Bo Diddley has passed on. Another giant enters the great unknown.

I was fortunate to get to play and record with the man in the mid-1980’s, as part of The Bonedaddys. Arguably the first World Beat band in the U.S., The Bonedaddys fearlessly mixed African, funk, New Orleans, hillbilly, Cajun, and Zydeco rhythms and original songs. We got to open for a dazzling variety of international and American roots legends, and became road buddies with Burning Spear and The Neville Brothers, among others. We got a lot of schooling out there.307.jpg

Our lead singer King Cotton introduced Bo Diddley to the Bonedaddys, and we played several packed out shows together in Phoenix and L.A., at the late great Palomino and the Music Machine, and on the Joan Rivers Show. At our first and only rehearsal, Bo’s road manager, a towering man in a suit that no doubt few said no to, stopped me and Phil Gough, the other guitar player, in mid-song. “Bo don’t play that no more.” He was referring to the famous Bo Diddley beat.

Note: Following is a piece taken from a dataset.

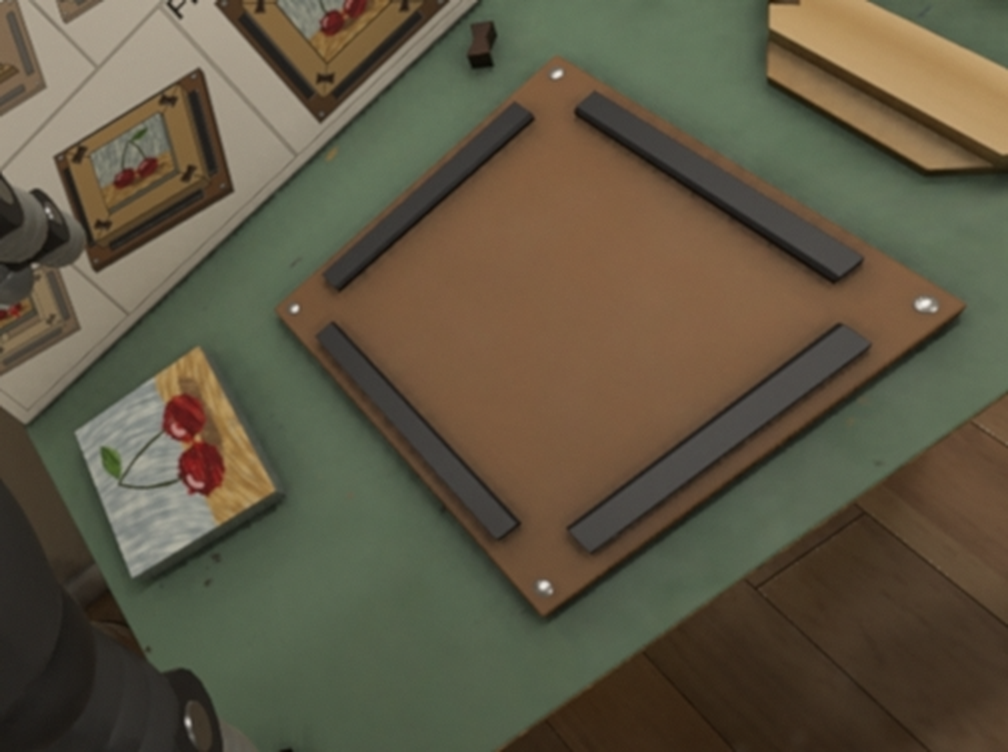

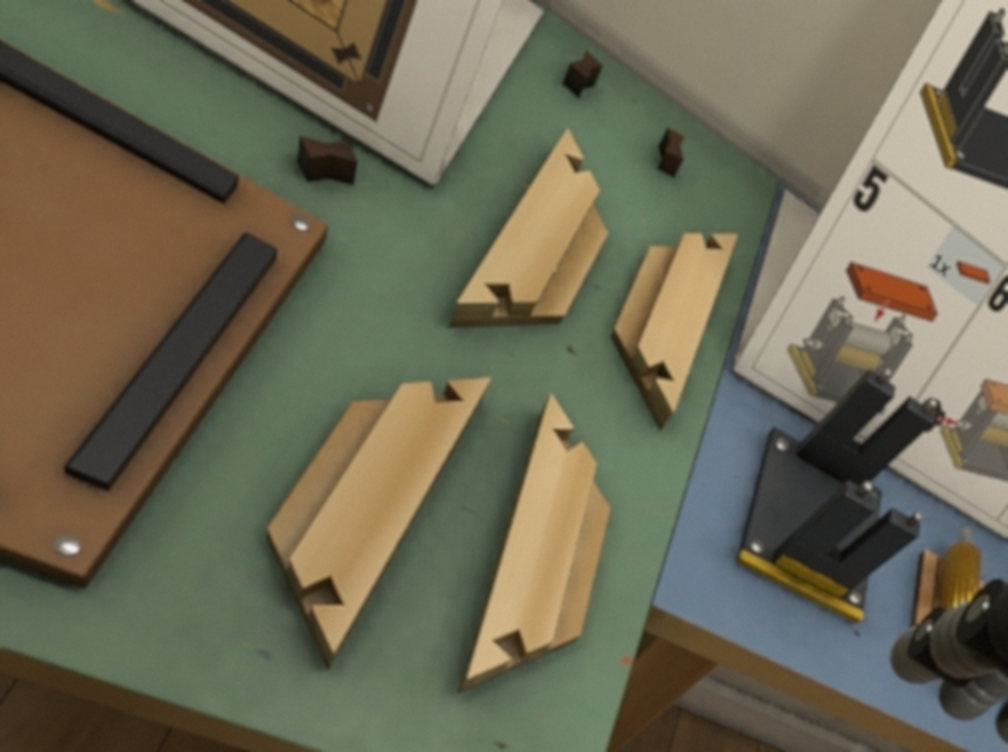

What were we to do? It soon didn’t matter, as the rehearsal consisted of very brief run throughs of the hits, and then a long jam.In concert, it was one long improvisation, kicked off by a guitar line from Bo, and we’d fall in behind him–not just hard driving beats, but often spacey, dreamlike wanderings that had the audience and the band transfixed. Bo was clearly an artist, stretching his own boundaries, with no interest in looking back. When we played the hits, we did indeed sneak in the signature clave on guitar. It seemed cool. The scary manager was pleased with the wild crowd reaction and spared our lives. Us Bonedaddys were in hog heaven.

We wrote and recorded a song with Bo, called “Say, Bo” that’s finally come out 20 years later, about the long river from Ghana rhythms to American funk.Several of us went into the studio with Bo to record tracks for the movie “Tapeheads,” which is hopefully in the vinyl bins at Amoeba Records. Bo showed us the features of his latest trademark square guitar, which was loaded with internal electronics, including a phase shifter, and weighed a ton. Between takes Bo was sketching constantly in his pad. We recorded Bo’s “Surfer’s Love Chant,” and some other tracks. Bo nodded at me to play the fills and solos. Me? Are you sure? Well, okay.

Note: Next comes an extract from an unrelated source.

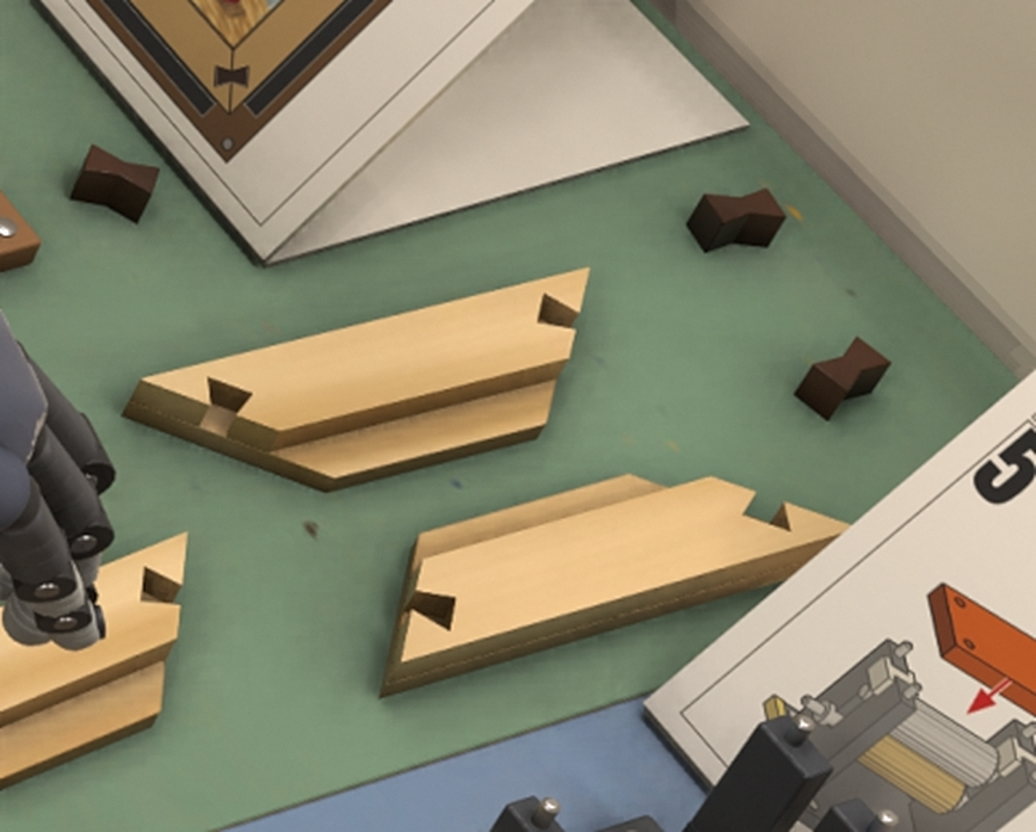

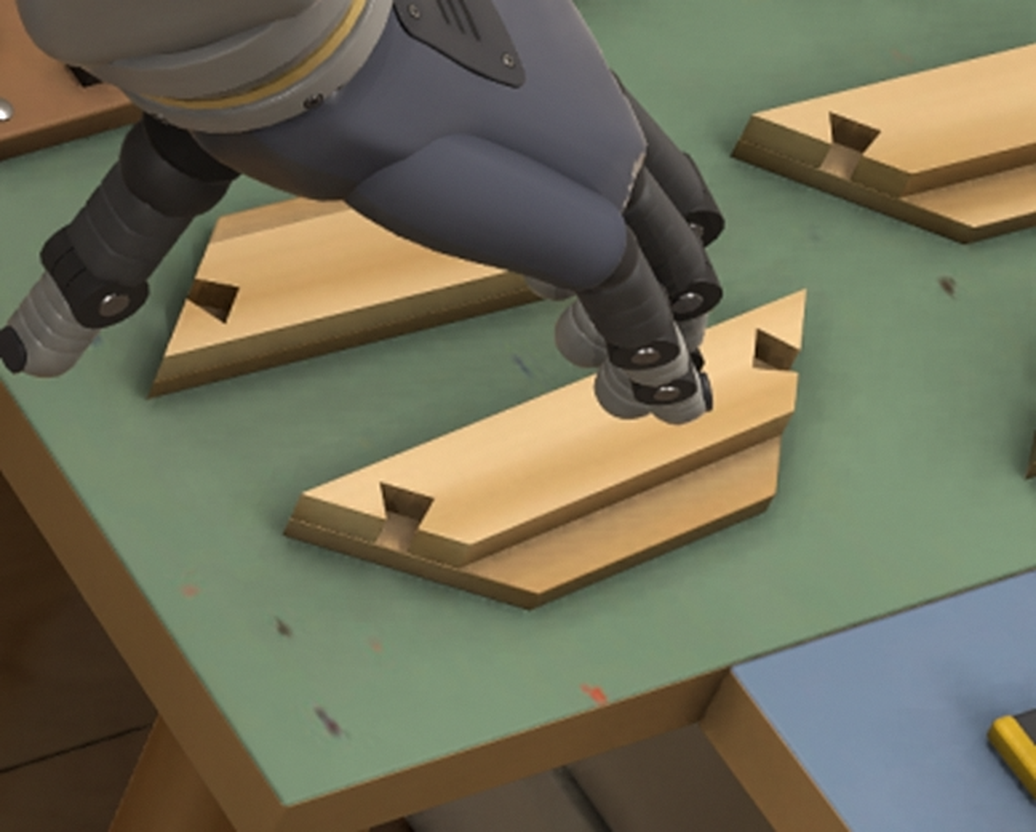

Bo signed my metronome. He didn’t need one. He was one. — Paul L
p.s. this was just posted on YouTube, Bo & Bonedaddys on the Late Show, 1987. I was on the road with my polka band Rotondi, watched it from a hotel room in Buffalo, that’s the great Larry Knight subbing for me, check out young and pompadoured Juke Logan on the harp:
http://www.youtube.com/watch?v

Robins Weep: The Music of I See Hawks in L.A. (Counterpunch)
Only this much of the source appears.